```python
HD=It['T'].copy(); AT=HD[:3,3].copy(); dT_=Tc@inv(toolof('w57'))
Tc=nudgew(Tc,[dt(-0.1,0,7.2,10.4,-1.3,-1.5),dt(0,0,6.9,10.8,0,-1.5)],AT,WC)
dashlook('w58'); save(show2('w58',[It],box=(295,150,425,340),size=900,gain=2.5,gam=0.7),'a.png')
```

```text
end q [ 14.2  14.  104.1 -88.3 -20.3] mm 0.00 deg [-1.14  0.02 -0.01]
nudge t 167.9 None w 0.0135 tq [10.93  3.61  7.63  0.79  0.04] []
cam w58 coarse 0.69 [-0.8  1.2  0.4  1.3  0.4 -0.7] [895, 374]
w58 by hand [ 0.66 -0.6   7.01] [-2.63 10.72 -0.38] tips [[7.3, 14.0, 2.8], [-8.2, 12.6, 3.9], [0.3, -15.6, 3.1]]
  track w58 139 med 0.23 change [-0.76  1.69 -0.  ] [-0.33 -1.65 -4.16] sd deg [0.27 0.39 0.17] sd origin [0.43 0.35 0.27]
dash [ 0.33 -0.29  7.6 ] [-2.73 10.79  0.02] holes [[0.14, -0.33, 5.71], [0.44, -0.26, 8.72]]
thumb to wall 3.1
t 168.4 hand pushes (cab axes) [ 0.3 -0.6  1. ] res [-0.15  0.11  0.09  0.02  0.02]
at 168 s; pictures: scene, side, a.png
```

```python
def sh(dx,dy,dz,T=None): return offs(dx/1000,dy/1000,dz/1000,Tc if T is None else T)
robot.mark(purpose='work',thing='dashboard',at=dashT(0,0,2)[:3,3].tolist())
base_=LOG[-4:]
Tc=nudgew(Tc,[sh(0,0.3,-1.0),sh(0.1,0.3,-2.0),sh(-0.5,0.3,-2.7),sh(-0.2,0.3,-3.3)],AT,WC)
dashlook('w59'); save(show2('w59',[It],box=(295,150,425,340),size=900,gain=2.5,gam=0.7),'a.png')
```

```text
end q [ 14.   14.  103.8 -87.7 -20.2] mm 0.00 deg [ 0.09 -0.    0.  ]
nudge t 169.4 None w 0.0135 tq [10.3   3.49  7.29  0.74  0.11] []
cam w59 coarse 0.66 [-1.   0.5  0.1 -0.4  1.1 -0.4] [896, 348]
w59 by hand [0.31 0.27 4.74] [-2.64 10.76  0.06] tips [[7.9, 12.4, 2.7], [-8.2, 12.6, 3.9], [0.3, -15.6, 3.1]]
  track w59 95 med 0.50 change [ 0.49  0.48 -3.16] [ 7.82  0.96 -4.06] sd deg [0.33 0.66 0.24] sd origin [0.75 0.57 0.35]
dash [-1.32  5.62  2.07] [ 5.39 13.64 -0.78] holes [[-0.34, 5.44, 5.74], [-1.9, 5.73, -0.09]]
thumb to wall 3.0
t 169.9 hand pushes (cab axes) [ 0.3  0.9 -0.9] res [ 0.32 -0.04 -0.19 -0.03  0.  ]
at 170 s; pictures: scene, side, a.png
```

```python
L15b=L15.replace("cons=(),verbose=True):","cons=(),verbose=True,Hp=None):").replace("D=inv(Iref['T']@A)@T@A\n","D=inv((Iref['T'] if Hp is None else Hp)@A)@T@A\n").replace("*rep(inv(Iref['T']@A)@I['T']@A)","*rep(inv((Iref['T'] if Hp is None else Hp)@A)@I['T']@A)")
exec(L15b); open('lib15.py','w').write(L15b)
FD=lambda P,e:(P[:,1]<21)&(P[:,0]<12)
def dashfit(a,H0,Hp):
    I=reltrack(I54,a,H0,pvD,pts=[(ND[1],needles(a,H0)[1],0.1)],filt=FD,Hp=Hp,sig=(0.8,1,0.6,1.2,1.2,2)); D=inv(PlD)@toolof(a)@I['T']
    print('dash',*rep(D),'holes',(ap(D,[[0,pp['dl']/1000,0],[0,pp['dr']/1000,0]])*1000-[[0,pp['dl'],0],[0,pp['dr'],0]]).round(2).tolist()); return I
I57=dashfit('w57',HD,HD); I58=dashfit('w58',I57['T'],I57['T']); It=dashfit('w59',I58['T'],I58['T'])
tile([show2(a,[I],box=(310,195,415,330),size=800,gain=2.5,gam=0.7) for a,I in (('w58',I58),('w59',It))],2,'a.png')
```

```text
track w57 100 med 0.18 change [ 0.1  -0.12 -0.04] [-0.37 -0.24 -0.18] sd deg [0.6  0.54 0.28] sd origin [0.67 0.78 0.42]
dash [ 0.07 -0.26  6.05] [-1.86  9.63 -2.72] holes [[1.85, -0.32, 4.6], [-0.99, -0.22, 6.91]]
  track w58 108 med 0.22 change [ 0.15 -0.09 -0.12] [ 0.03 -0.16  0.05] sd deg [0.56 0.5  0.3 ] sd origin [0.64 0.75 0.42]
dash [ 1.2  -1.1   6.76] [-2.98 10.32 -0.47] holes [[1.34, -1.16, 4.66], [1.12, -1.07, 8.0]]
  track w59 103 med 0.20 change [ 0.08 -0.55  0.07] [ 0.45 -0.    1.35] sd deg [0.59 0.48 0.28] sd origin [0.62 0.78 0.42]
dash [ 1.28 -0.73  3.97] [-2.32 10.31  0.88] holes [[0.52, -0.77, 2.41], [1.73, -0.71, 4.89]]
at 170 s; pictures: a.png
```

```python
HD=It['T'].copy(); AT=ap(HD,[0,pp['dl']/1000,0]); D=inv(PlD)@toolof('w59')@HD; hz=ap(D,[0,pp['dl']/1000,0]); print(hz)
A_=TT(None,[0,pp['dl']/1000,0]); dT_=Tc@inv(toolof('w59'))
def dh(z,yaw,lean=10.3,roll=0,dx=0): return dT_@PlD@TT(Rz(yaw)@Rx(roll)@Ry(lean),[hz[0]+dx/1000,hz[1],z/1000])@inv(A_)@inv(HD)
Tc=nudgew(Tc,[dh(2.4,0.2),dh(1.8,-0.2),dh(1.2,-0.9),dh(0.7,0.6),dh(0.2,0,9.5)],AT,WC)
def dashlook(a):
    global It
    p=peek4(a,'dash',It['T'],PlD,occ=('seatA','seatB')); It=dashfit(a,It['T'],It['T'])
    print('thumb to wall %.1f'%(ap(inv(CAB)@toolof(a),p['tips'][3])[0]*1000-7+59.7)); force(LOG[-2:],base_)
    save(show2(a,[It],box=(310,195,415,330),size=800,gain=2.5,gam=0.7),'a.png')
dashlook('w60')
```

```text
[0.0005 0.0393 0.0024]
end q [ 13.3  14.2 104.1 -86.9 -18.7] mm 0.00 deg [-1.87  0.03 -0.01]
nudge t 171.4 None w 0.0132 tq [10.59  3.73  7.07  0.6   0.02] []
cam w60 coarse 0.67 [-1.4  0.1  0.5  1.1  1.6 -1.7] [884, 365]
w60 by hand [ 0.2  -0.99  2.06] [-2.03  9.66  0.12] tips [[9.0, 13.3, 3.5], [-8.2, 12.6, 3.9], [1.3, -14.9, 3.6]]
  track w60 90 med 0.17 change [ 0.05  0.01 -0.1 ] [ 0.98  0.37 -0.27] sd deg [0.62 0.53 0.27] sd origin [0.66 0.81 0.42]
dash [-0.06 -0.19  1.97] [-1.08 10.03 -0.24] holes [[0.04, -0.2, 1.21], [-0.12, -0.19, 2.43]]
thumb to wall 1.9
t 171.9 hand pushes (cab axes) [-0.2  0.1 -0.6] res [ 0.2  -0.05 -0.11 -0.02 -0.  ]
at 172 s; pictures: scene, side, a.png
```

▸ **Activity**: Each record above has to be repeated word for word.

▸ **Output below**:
```python
HD=It['T'].copy(); AT=HD[:3,3].copy(); dT_=Tc@inv(toolof('w57'))
Tc=nudgew(Tc,[dt(-0.1,0,7.2,10.4,-1.3,-1.5),dt(0,0,6.9,10.8,0,-1.5)],AT,WC)
dashlook('w58'); save(show2('w58',[It],box=(295,150,425,340),size=900,gain=2.5,gam=0.7),'a.png')
```

```text
end q [ 14.2  14.  104.1 -88.3 -20.3] mm 0.00 deg [-1.14  0.02 -0.01]
nudge t 167.9 None w 0.0135 tq [10.93  3.61  7.63  0.79  0.04] []
cam w58 coarse 0.69 [-0.8  1.2  0.4  1.3  0.4 -0.7] [895, 374]
w58 by hand [ 0.66 -0.6   7.01] [-2.63 10.72 -0.38] tips [[7.3, 14.0, 2.8], [-8.2, 12.6, 3.9], [0.3, -15.6, 3.1]]
  track w58 139 med 0.23 change [-0.76  1.69 -0.  ] [-0.33 -1.65 -4.16] sd deg [0.27 0.39 0.17] sd origin [0.43 0.35 0.27]
dash [ 0.33 -0.29  7.6 ] [-2.73 10.79  0.02] holes [[0.14, -0.33, 5.71], [0.44, -0.26, 8.72]]
thumb to wall 3.1
t 168.4 hand pushes (cab axes) [ 0.3 -0.6  1. ] res [-0.15  0.11  0.09  0.02  0.02]
at 168 s; pictures: scene, side, a.png
```

```python
def sh(dx,dy,dz,T=None): return offs(dx/1000,dy/1000,dz/1000,Tc if T is None else T)
robot.mark(purpose='work',thing='dashboard',at=dashT(0,0,2)[:3,3].tolist())
base_=LOG[-4:]
Tc=nudgew(Tc,[sh(0,0.3,-1.0),sh(0.1,0.3,-2.0),sh(-0.5,0.3,-2.7),sh(-0.2,0.3,-3.3)],AT,WC)
dashlook('w59'); save(show2('w59',[It],box=(295,150,425,340),size=900,gain=2.5,gam=0.7),'a.png')
```

```text
end q [ 14.   14.  103.8 -87.7 -20.2] mm 0.00 deg [ 0.09 -0.    0.  ]
nudge t 169.4 None w 0.0135 tq [10.3   3.49  7.29  0.74  0.11] []
cam w59 coarse 0.66 [-1.   0.5  0.1 -0.4  1.1 -0.4] [896, 348]
w59 by hand [0.31 0.27 4.74] [-2.64 10.76  0.06] tips [[7.9, 12.4, 2.7], [-8.2, 12.6, 3.9], [0.3, -15.6, 3.1]]
  track w59 95 med 0.50 change [ 0.49  0.48 -3.16] [ 7.82  0.96 -4.06] sd deg [0.33 0.66 0.24] sd origin [0.75 0.57 0.35]
dash [-1.32  5.62  2.07] [ 5.39 13.64 -0.78] holes [[-0.34, 5.44, 5.74], [-1.9, 5.73, -0.09]]
thumb to wall 3.0
t 169.9 hand pushes (cab axes) [ 0.3  0.9 -0.9] res [ 0.32 -0.04 -0.19 -0.03  0.  ]
at 170 s; pictures: scene, side, a.png
```

```python
L15b=L15.replace("cons=(),verbose=True):","cons=(),verbose=True,Hp=None):").replace("D=inv(Iref['T']@A)@T@A\n","D=inv((Iref['T'] if Hp is None else Hp)@A)@T@A\n").replace("*rep(inv(Iref['T']@A)@I['T']@A)","*rep(inv((Iref['T'] if Hp is None else Hp)@A)@I['T']@A)")
exec(L15b); open('lib15.py','w').write(L15b)
FD=lambda P,e:(P[:,1]<21)&(P[:,0]<12)
def dashfit(a,H0,Hp):
    I=reltrack(I54,a,H0,pvD,pts=[(ND[1],needles(a,H0)[1],0.1)],filt=FD,Hp=Hp,sig=(0.8,1,0.6,1.2,1.2,2)); D=inv(PlD)@toolof(a)@I['T']
    print('dash',*rep(D),'holes',(ap(D,[[0,pp['dl']/1000,0],[0,pp['dr']/1000,0]])*1000-[[0,pp['dl'],0],[0,pp['dr'],0]]).round(2).tolist()); return I
I57=dashfit('w57',HD,HD); I58=dashfit('w58',I57['T'],I57['T']); It=dashfit('w59',I58['T'],I58['T'])
tile([show2(a,[I],box=(310,195,415,330),size=800,gain=2.5,gam=0.7) for a,I in (('w58',I58),('w59',It))],2,'a.png')
```

```text
track w57 100 med 0.18 change [ 0.1  -0.12 -0.04] [-0.37 -0.24 -0.18] sd deg [0.6  0.54 0.28] sd origin [0.67 0.78 0.42]
dash [ 0.07 -0.26  6.05] [-1.86  9.63 -2.72] holes [[1.85, -0.32, 4.6], [-0.99, -0.22, 6.91]]
  track w58 108 med 0.22 change [ 0.15 -0.09 -0.12] [ 0.03 -0.16  0.05] sd deg [0.56 0.5  0.3 ] sd origin [0.64 0.75 0.42]
dash [ 1.2  -1.1   6.76] [-2.98 10.32 -0.47] holes [[1.34, -1.16, 4.66], [1.12, -1.07, 8.0]]
  track w59 103 med 0.20 change [ 0.08 -0.55  0.07] [ 0.45 -0.    1.35] sd deg [0.59 0.48 0.28] sd origin [0.62 0.78 0.42]
dash [ 1.28 -0.73  3.97] [-2.32 10.31  0.88] holes [[0.52, -0.77, 2.41], [1.73, -0.71, 4.89]]
at 170 s; pictures: a.png
```

```python
HD=It['T'].copy(); AT=ap(HD,[0,pp['dl']/1000,0]); D=inv(PlD)@toolof('w59')@HD; hz=ap(D,[0,pp['dl']/1000,0]); print(hz)
A_=TT(None,[0,pp['dl']/1000,0]); dT_=Tc@inv(toolof('w59'))
def dh(z,yaw,lean=10.3,roll=0,dx=0): return dT_@PlD@TT(Rz(yaw)@Rx(roll)@Ry(lean),[hz[0]+dx/1000,hz[1],z/1000])@inv(A_)@inv(HD)
Tc=nudgew(Tc,[dh(2.4,0.2),dh(1.8,-0.2),dh(1.2,-0.9),dh(0.7,0.6),dh(0.2,0,9.5)],AT,WC)
def dashlook(a):
    global It
    p=peek4(a,'dash',It['T'],PlD,occ=('seatA','seatB')); It=dashfit(a,It['T'],It['T'])
    print('thumb to wall %.1f'%(ap(inv(CAB)@toolof(a),p['tips'][3])[0]*1000-7+59.7)); force(LOG[-2:],base_)
    save(show2(a,[It],box=(310,195,415,330),size=800,gain=2.5,gam=0.7),'a.png')
dashlook('w60')
```

```text
[0.0005 0.0393 0.0024]
end q [ 13.3  14.2 104.1 -86.9 -18.7] mm 0.00 deg [-1.87  0.03 -0.01]
nudge t 171.4 None w 0.0132 tq [10.59  3.73  7.07  0.6   0.02] []
cam w60 coarse 0.67 [-1.4  0.1  0.5  1.1  1.6 -1.7] [884, 365]
w60 by hand [ 0.2  -0.99  2.06] [-2.03  9.66  0.12] tips [[9.0, 13.3, 3.5], [-8.2, 12.6, 3.9], [1.3, -14.9, 3.6]]
  track w60 90 med 0.17 change [ 0.05  0.01 -0.1 ] [ 0.98  0.37 -0.27] sd deg [0.62 0.53 0.27] sd origin [0.66 0.81 0.42]
dash [-0.06 -0.19  1.97] [-1.08 10.03 -0.24] holes [[0.04, -0.2, 1.21], [-0.12, -0.19, 2.43]]
thumb to wall 1.9
t 171.9 hand pushes (cab axes) [-0.2  0.1 -0.6] res [ 0.2  -0.05 -0.11 -0.02 -0.  ]
at 172 s; pictures: scene, side, a.png
```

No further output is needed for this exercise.